Lideranças do agronegócio
concentraram críticas à proposta de mudança na escala de trabalho 6x1 neste
sábado, 25, durante a cerimônia de abertura da Expozebu, em Uberaba (MG) -
evento considerado o principal da pecuária nacional. Eles defenderam maior debate
sobre os impactos da medida na economia e no setor produtivo.

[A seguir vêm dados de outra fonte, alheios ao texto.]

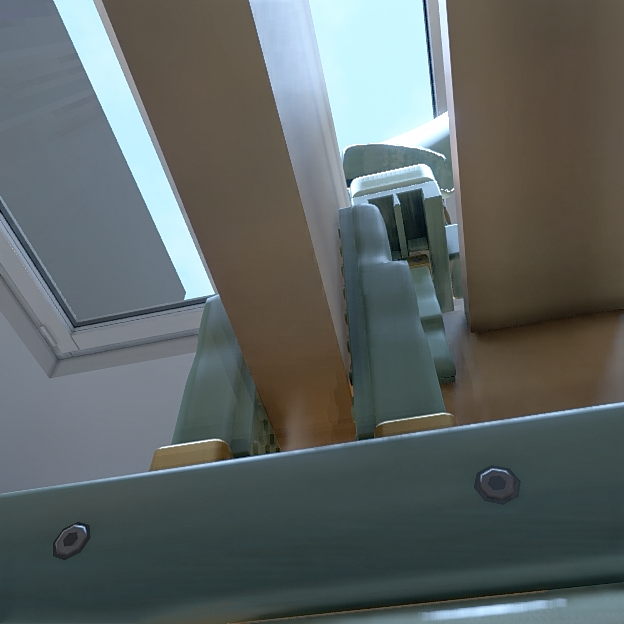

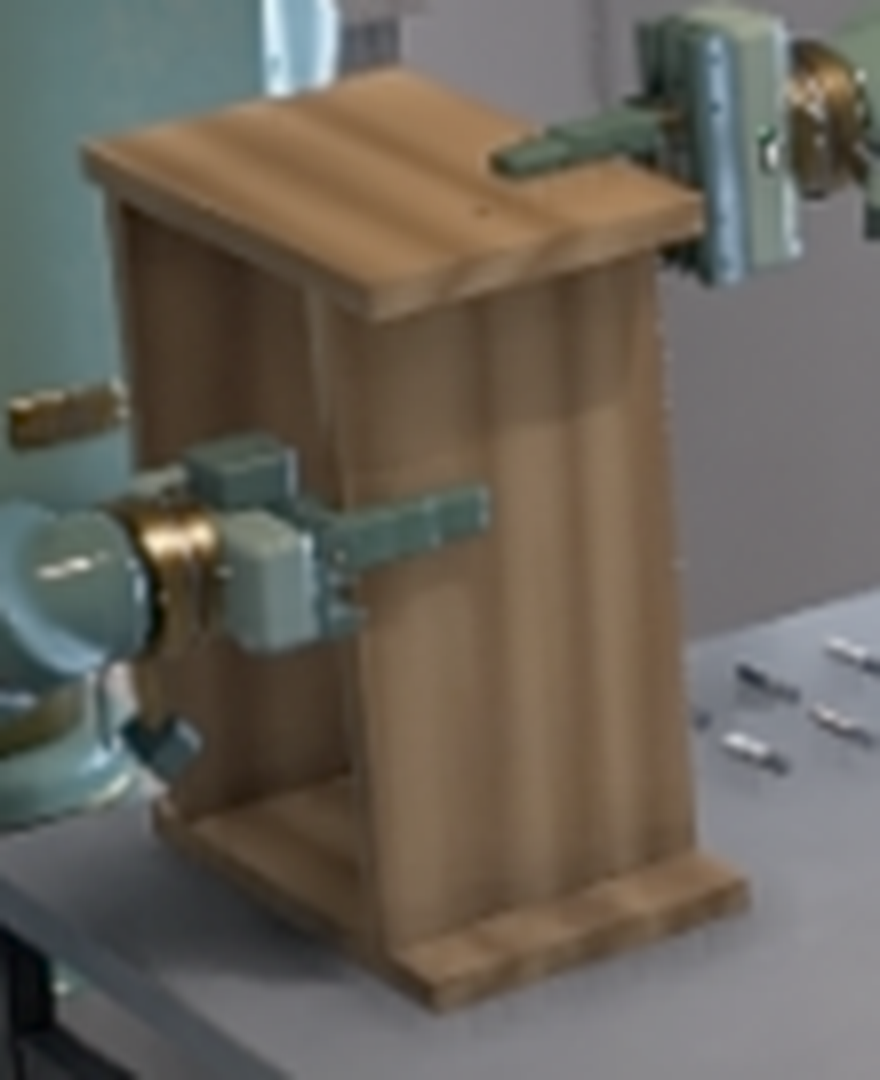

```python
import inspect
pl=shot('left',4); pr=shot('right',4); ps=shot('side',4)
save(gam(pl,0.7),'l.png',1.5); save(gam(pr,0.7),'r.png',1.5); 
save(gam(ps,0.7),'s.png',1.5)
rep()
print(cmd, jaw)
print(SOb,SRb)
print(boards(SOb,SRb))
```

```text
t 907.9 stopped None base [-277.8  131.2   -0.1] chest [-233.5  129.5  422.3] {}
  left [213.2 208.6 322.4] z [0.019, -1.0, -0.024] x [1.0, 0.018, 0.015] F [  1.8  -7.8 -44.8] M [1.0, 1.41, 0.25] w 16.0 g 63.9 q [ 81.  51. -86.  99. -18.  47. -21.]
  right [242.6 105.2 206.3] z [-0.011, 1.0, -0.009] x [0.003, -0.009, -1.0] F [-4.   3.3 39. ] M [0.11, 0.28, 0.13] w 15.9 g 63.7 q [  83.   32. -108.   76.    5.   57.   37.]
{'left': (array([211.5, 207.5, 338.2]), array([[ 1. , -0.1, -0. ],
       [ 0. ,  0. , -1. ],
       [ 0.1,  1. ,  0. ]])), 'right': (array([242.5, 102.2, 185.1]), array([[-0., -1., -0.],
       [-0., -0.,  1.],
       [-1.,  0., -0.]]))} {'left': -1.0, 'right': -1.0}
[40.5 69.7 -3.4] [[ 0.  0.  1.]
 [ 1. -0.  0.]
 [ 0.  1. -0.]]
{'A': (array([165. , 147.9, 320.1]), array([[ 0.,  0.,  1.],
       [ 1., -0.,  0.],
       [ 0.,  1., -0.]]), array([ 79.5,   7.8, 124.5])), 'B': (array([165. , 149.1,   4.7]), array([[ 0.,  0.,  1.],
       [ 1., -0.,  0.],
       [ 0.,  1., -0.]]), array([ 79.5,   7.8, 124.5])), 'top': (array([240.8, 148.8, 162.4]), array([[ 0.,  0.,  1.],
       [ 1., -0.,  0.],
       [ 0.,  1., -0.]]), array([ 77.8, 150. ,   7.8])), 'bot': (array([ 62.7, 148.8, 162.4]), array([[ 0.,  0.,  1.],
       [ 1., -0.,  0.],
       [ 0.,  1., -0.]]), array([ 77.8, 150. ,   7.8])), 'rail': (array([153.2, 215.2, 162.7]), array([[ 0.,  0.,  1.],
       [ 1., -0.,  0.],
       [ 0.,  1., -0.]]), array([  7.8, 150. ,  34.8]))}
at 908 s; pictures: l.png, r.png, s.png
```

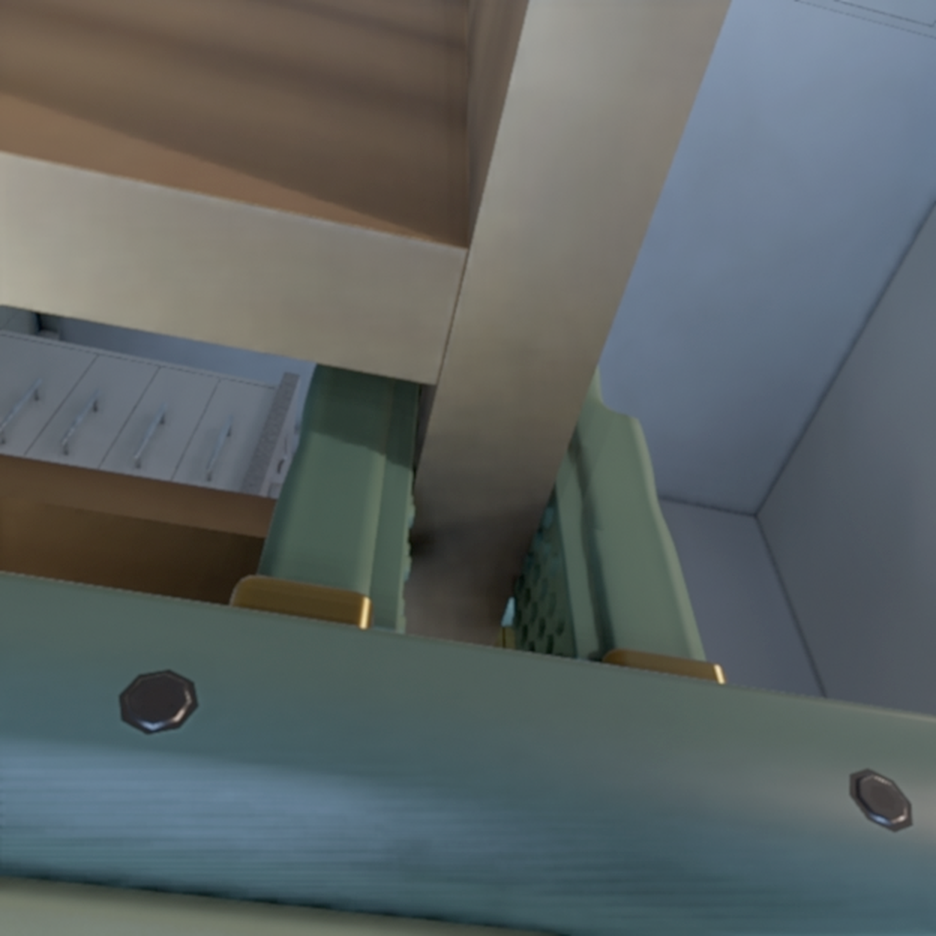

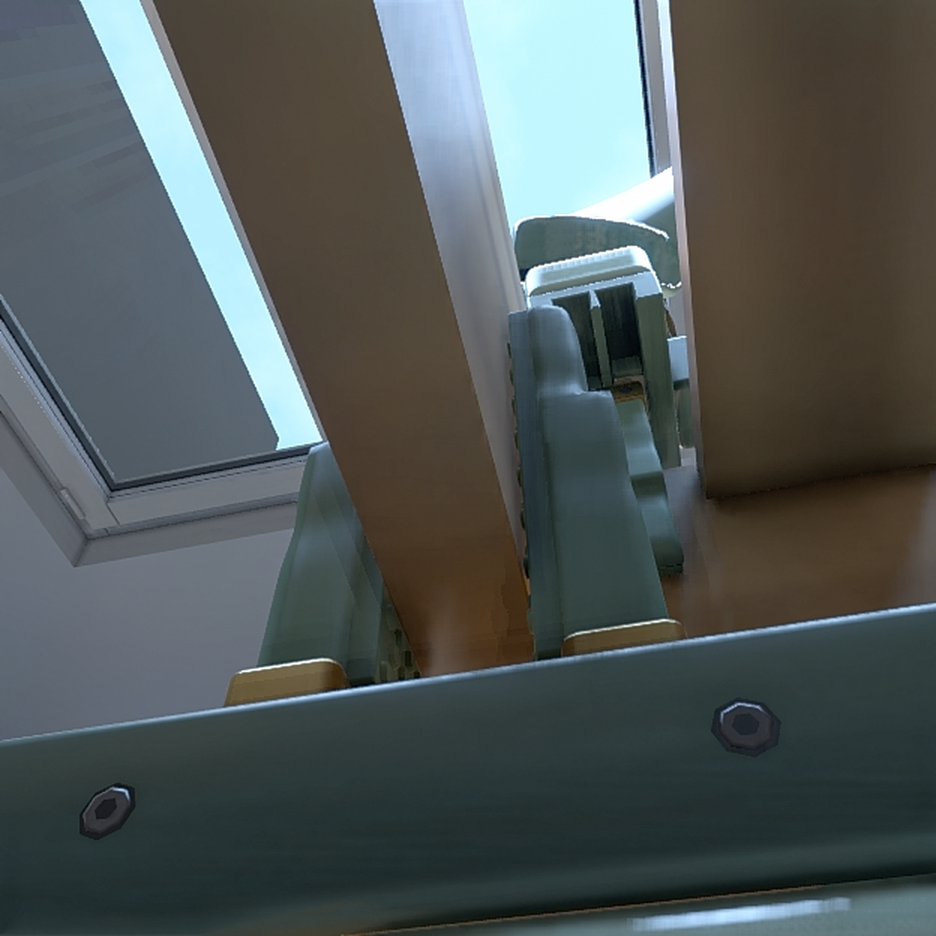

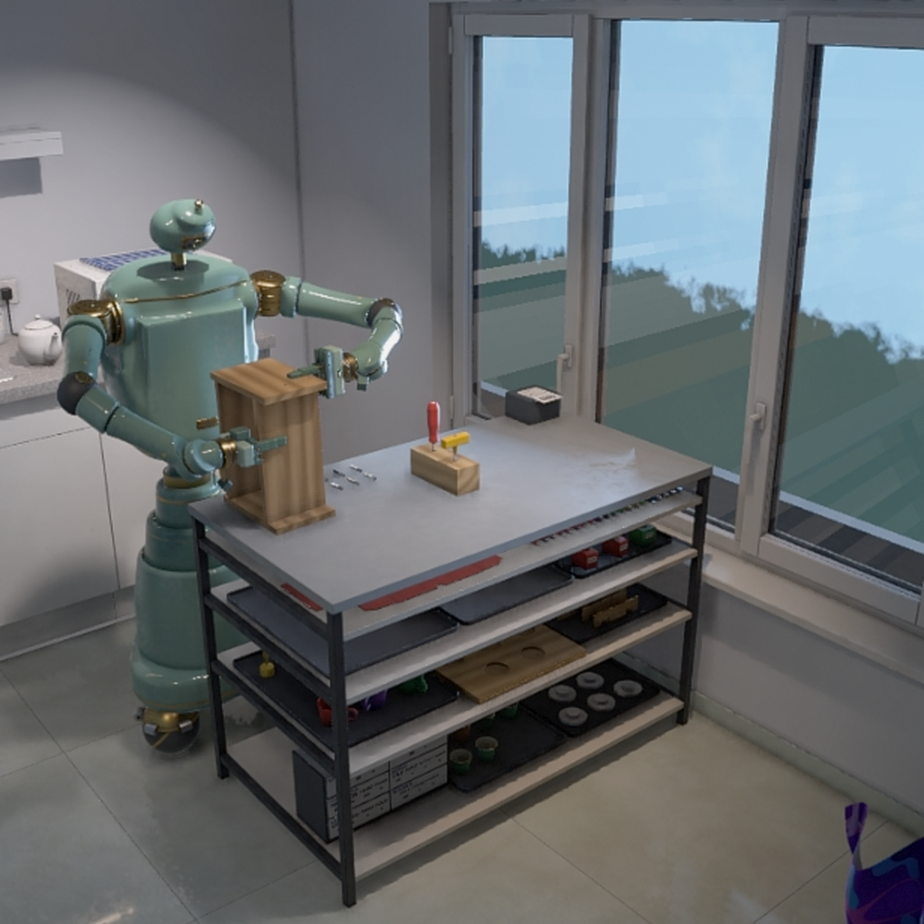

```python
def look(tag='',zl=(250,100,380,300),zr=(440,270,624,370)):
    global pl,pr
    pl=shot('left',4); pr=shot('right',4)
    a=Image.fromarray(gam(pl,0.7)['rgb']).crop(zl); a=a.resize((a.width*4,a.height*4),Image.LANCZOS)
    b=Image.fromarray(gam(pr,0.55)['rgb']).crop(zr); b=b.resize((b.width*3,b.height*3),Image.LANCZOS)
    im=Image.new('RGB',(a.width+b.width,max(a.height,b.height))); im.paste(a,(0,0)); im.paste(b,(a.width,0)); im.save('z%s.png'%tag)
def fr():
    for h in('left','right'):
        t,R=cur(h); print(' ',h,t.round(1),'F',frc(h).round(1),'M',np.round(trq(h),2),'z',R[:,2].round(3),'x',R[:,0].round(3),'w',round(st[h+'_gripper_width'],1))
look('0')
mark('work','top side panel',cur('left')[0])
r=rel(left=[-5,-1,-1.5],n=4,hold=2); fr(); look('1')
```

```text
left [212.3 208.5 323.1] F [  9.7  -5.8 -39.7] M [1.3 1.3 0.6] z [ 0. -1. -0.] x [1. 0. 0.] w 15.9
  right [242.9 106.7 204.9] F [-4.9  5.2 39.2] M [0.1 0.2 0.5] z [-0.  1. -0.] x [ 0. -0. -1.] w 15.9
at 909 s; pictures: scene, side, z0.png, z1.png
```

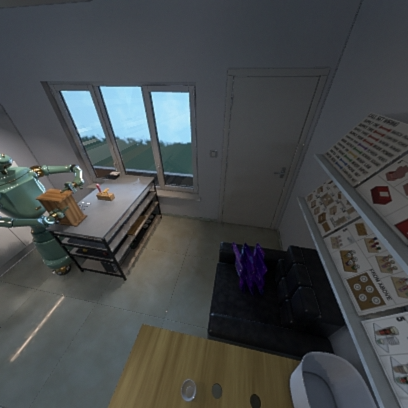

Presidente da Associação Brasileira dos Criadores de Zebu (ABCZ), Arnaldo Manuel de Souza Machado Borges alertou para os riscos da discussão e pediu posicionamento do Congresso.
"Destacamos aqui a
necessidade de discutirmos assuntos como o fim da escala 6x1, com a devida
seriedade, e levando em consideração todas as consequências possíveis para o
bom funcionamento da economia e do setor produtivo do Brasil", afirmou. Segundo
ele, a proposta é "tão nociva à nossa economia" que pode trazer
"consequências graves e sem precedentes ao nosso agro".
Na mesma linha, o presidente
da Federação da Agricultura e Pecuária do Estado de São Paulo (Faesp), Tirso
Meirelles, ampliou o tom das críticas ao cenário econômico e fiscal do País
"Nós arrecadamos R$ 3
trilhões em impostos. Ficamos mais de 5 meses pagando imposto. E o que é
trazido para a sociedade? Mais imposto", disse. Para ele, a reforma
tributária tende a "concentrar mais ainda os recursos na mão do governo
federal, dificultando os municípios".
Meirelles também criticou a
priorização do debate sobre a jornada de trabalho diante de gargalos
estruturais. "Precisa resolver primeiro a estruturação do País em vez de
mexer nos 6x1", afirmou, ao citar problemas como transporte e segurança.
O dirigente defendeu ainda
maior engajamento da sociedade e destacou a necessidade de planejamento de
longo prazo. "Nós não podemos mais ficar como telespectadores", disse
o presidente da Faesp. Ao mencionar comparações internacionais, afirmou que o
Brasil precisa de um "projeto" consistente.
No campo político, Meirelles
agradeceu aos pré-candidatos à Presidência da República Ronaldo Caiado (PSD) e
Romeu Zema (Novo), presentes à cerimônia e que, segundo ele, se dispuseram a
participar do debate público.
"Deram os seus nomes no
momento difícil, sabem que está polarizado, mas deram os nomes para que tenha
discussão dentro do País", afirmou, acrescentando que há "nomes
capazes que realmente podem levar avante um projeto Brasil".
A discussão sobre a jornada
ocorre em meio ao avanço da proposta no Congresso. Nesta semana, a Comissão de
Constituição e Justiça (CCJ) da Câmara aprovou a admissibilidade de uma
Proposta de Emenda à Constituição (PEC) que trata do tema, etapa que analisa
apenas a constitucionalidade do texto.